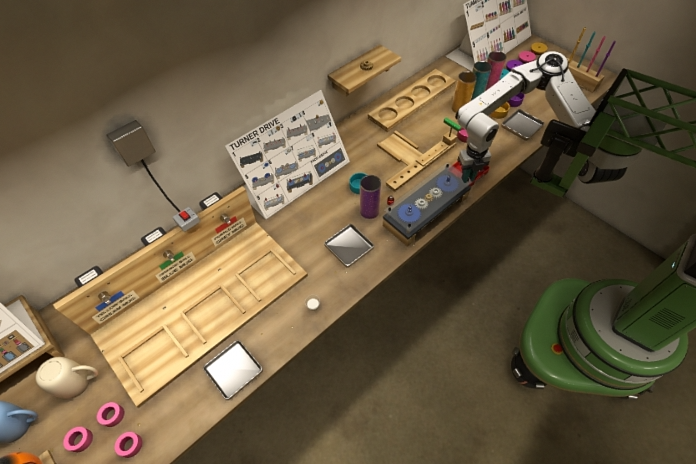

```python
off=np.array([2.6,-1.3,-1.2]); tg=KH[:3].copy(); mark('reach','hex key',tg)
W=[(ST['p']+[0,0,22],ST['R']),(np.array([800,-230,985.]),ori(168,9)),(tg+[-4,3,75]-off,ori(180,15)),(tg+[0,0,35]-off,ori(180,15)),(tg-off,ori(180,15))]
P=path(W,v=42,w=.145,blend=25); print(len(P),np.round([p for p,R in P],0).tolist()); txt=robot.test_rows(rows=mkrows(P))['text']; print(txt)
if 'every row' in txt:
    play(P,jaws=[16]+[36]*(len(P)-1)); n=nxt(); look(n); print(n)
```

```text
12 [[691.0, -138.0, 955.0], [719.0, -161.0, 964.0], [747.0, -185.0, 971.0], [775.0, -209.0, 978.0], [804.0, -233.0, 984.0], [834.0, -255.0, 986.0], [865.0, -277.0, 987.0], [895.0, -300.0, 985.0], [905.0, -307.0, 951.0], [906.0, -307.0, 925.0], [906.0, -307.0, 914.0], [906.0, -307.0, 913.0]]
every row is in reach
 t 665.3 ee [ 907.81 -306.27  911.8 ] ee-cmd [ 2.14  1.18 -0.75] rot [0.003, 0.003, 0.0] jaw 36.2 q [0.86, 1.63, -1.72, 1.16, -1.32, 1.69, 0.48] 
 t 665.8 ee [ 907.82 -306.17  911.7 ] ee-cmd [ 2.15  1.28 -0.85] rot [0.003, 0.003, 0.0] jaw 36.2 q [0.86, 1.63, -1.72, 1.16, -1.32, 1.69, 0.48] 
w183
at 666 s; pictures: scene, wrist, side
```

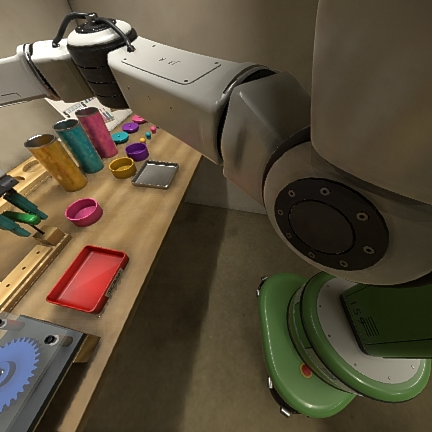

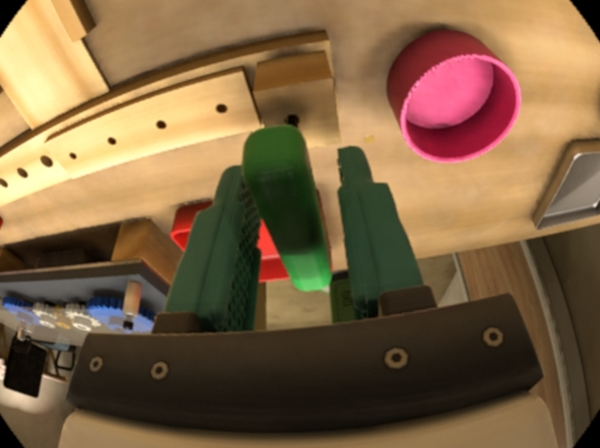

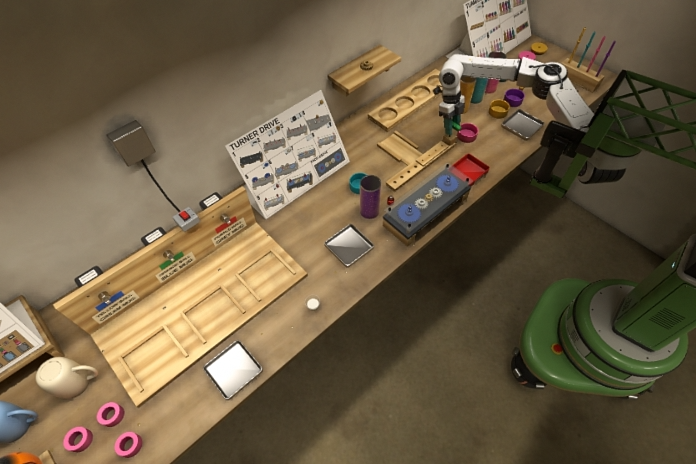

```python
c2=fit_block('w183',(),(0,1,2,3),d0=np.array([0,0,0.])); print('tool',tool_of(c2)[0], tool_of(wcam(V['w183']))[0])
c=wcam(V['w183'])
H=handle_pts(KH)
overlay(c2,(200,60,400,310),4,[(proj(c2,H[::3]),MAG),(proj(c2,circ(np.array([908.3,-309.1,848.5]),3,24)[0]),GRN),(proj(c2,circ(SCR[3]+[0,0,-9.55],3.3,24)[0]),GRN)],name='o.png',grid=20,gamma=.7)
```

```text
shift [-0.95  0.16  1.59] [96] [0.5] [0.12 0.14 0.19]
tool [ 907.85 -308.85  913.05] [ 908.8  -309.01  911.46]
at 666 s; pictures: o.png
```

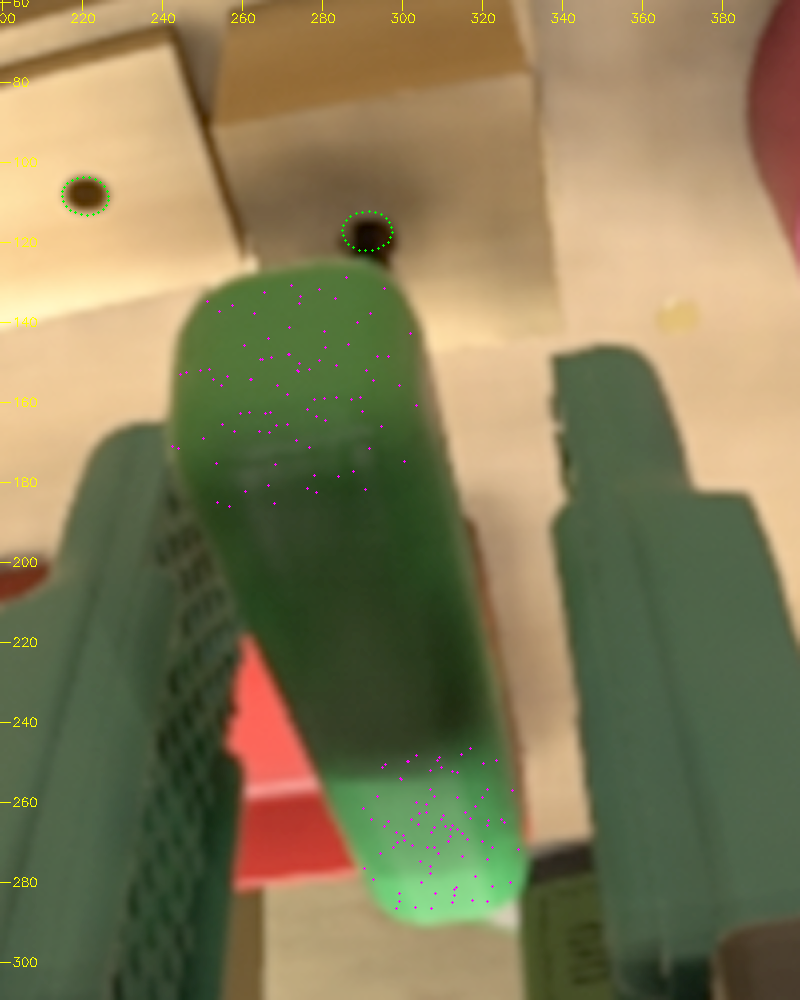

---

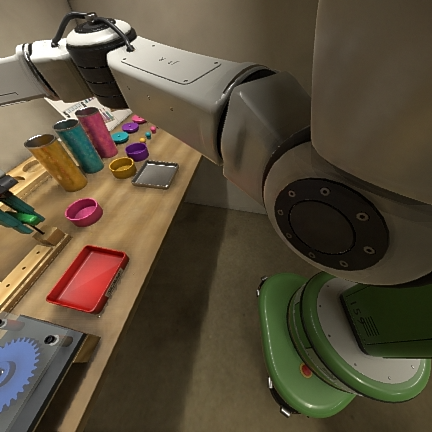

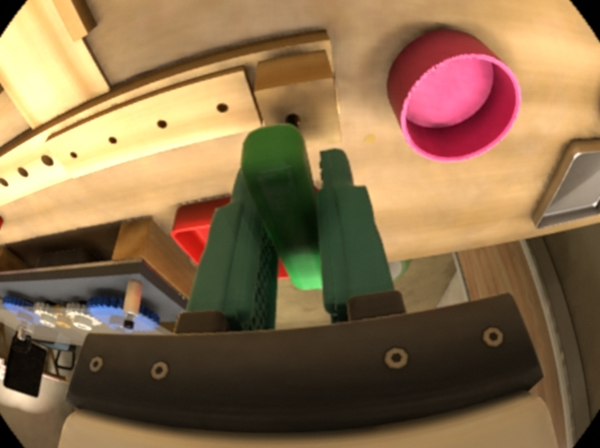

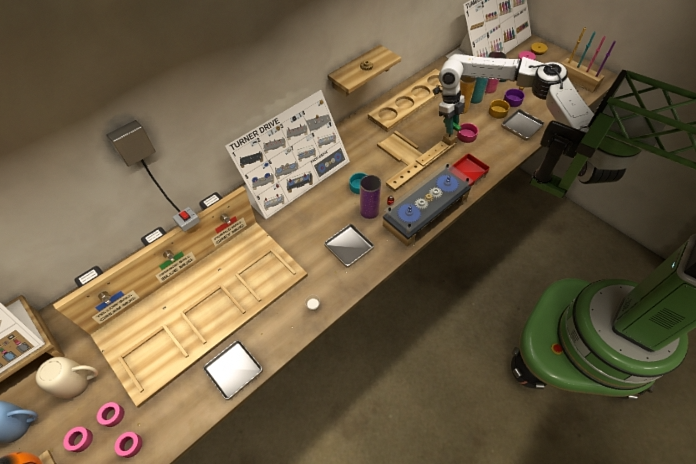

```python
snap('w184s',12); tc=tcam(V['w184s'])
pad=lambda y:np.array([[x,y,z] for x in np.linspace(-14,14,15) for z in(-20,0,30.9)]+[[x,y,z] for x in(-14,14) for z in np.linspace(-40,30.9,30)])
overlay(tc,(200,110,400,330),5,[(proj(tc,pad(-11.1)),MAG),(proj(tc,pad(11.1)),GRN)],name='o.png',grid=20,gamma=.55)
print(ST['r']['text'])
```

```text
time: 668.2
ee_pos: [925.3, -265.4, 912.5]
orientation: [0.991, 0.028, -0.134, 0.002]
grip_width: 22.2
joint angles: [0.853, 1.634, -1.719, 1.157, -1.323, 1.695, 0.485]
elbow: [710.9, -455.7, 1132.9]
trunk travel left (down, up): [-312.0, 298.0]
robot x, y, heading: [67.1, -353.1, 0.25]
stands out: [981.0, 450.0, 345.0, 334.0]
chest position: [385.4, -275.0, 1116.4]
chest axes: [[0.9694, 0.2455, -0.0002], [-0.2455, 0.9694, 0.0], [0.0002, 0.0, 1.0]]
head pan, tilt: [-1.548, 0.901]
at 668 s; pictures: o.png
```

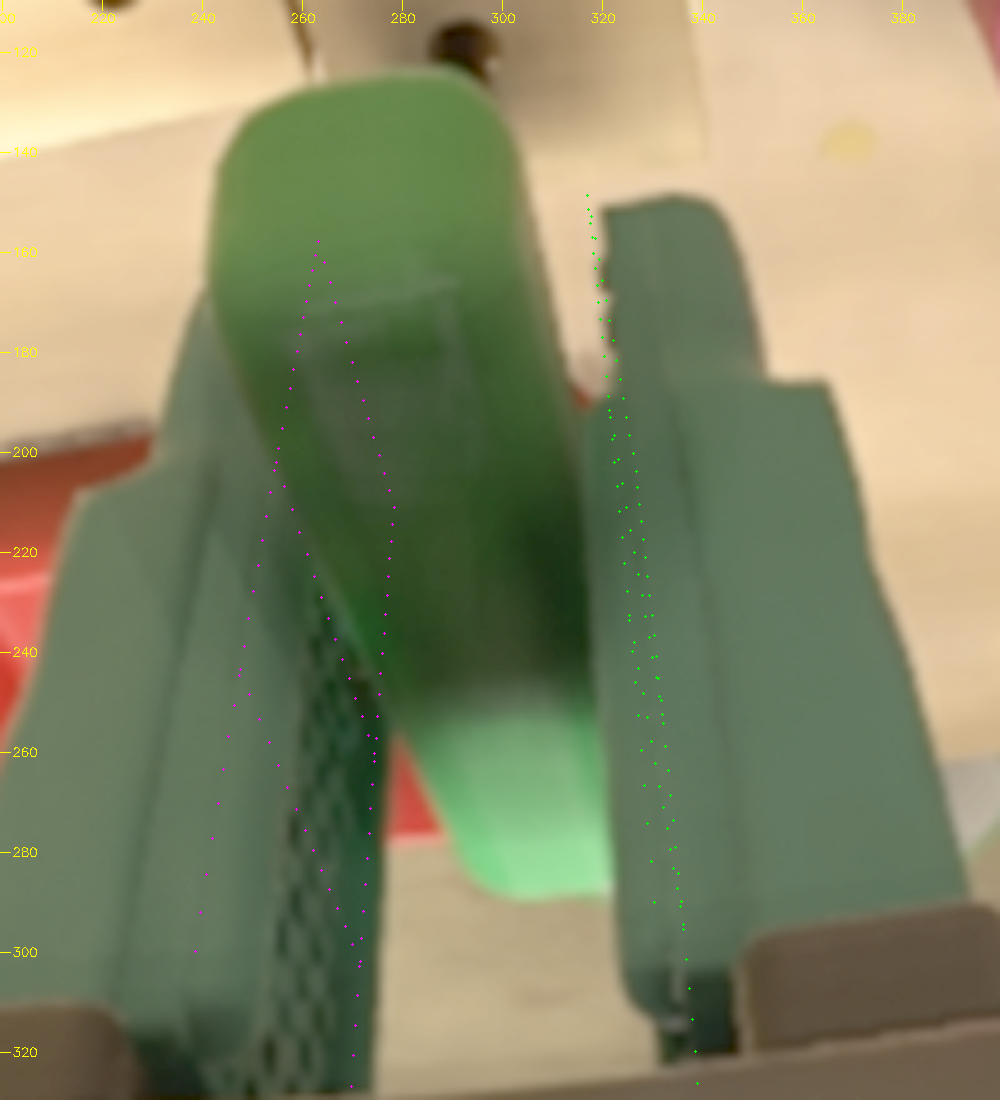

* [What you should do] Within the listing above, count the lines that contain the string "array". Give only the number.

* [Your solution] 5